For that medium-sized person in jeans and a hoodie running over there?

There was a time when you could guess which one of "he" or "she" will
fit with 99% accuracy. These days, it's probably only 95% under the
best conditions, and rapidly falling. I think we'll all be better off
when we stop guessing.
--
Quinn C
My pronouns are they/them
(or other gender-neutral ones)
Quinn C
2019-12-05 18:02:35 UTC
Reply
Permalink
Post by Tak To
following "of"). There is no this's, that's, these's, those's,
some's, who's or whom's.
"who's" has come to be written "whose", and "whom's" wouldn't make
sense.
[Apology for the delayed reply. Two of my computers crashed and
it took me a while to get things back up and running.]
A1 He has his phone turned on.
vs A2 Who has who's/whose phone turned on?
as well as
B1 She carries a can of MACE with her at all times.
vs B2 Who carries a can of MACE with whom at all times?
Note that one can't use two interrogative pronouns in a row
because there is the inherent ambiguity whether the same or
a (potentially) different referent is meant. So to avoid
ambiguity the second pronoun is switched to a regular (i.e.,
definite) pronoun in the same-referent case.
In this light, it is conceivable that "whom's" be used to
C1 We can talk to him about the use of his car.
vs C2 Whom can we talk to about the use of whom's car?
Real English doesn't work like that, and sorry, I'm not particularly
interested in this hypothetical variant of English.
Post by Tak To
But it may just be that I take this for granted because my native
tongue still has a proper case system, and that English speakers lose
all feeling for these things. The trouble they have with "whom", or the
prevalence of things like "for my wife and I" are indications of that.
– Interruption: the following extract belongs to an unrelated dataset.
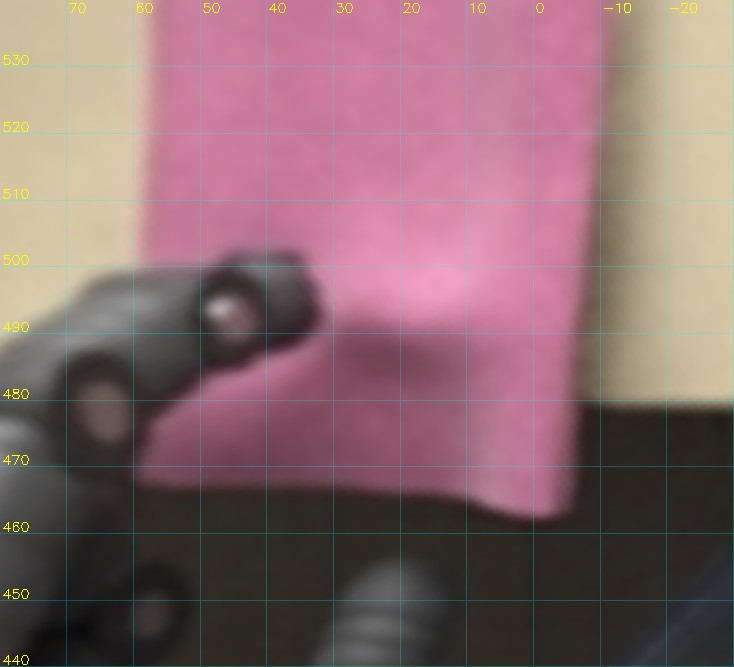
That's a different topic for another day. I wonder patterns
such as "me too" (instead if "I too") are the result of
influence from the French, in which there are stressed pronouns
(moi et al).
Yes, but I think that's a separate topic from "whom" as well.
Post by Tak To
"Someone left their phone here. They'll be missing it dearly! We should
get it to them as quickly as possible."
This example does not invalidate what I have just said.
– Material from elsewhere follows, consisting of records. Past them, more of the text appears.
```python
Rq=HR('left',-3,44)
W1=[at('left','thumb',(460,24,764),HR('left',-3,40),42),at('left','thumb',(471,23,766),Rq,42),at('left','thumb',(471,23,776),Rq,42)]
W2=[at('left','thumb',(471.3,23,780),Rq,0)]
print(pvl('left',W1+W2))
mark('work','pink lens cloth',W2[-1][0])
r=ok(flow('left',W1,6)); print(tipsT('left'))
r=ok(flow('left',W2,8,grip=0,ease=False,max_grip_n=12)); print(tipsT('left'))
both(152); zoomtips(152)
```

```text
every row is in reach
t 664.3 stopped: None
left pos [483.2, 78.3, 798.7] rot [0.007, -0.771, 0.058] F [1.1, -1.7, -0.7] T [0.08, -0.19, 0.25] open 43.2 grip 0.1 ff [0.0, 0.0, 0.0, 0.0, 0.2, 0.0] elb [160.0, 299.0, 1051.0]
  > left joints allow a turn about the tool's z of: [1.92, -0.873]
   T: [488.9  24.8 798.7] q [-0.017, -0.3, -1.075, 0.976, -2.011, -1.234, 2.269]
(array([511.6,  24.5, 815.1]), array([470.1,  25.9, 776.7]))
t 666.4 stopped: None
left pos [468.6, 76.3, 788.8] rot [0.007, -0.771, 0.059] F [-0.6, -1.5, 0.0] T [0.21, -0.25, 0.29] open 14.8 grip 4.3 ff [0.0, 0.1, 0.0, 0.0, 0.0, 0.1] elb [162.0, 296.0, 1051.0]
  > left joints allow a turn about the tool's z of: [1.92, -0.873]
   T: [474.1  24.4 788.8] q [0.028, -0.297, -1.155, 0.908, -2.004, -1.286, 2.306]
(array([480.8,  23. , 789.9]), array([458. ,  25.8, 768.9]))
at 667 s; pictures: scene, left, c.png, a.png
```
<https://apastyle.apa.org/style-grammar-guidelines/grammar/singular-they>
I am not interested in prescribing usage. I am interested in
the validity of the descriptive grammar that is used (by some)
to justify the prescription. To wit, I am questioning the
prevalence of the (unmarked) usage of the singular "they" in
contemporary English.
I don't think that the OED and Merriam-Webster have been taken over by
people with an agenda. They include a usage based on it consistently
(over the course of a number of years) being found with a certain
frequency in published texts.
I am not accusing anyone of having an agenda. The apa.org
article that you quoted *is* prescriptive, and not only because
it says it is "endorsed" by the M-W when in reality M-W does
not endorse any usage (as opposed to merely recording it).
Yes, the APA article is prescriptive, but I think the inclusion in M-W
is a strong indication that the usage exists outside of formally
prescribed language.

The existence of prescriptions like that of the APA shows that there
are situations in mainstream society - not only in certain subcultures
- where it's strongly preferred to honor people's pronoun preferences
beyond he and she.
Post by Tak To
That said, I do question why M-W marks the use of "them"
for "those" as "non-standard" but not the use of "they" for
one who wants others to use "they" when referring to
oneself.
I don't know which criteria M-W uses for that designation, but I would
point out that there is no "standard" pronoun to refer to a person of a
gender other than male or female. Maybe a designation as "non-standard"
requires the existence of a standard alternative.
--
... in the German people, ... [Hitler] found a natural instrument
which he was able to shape to his own sinister ends.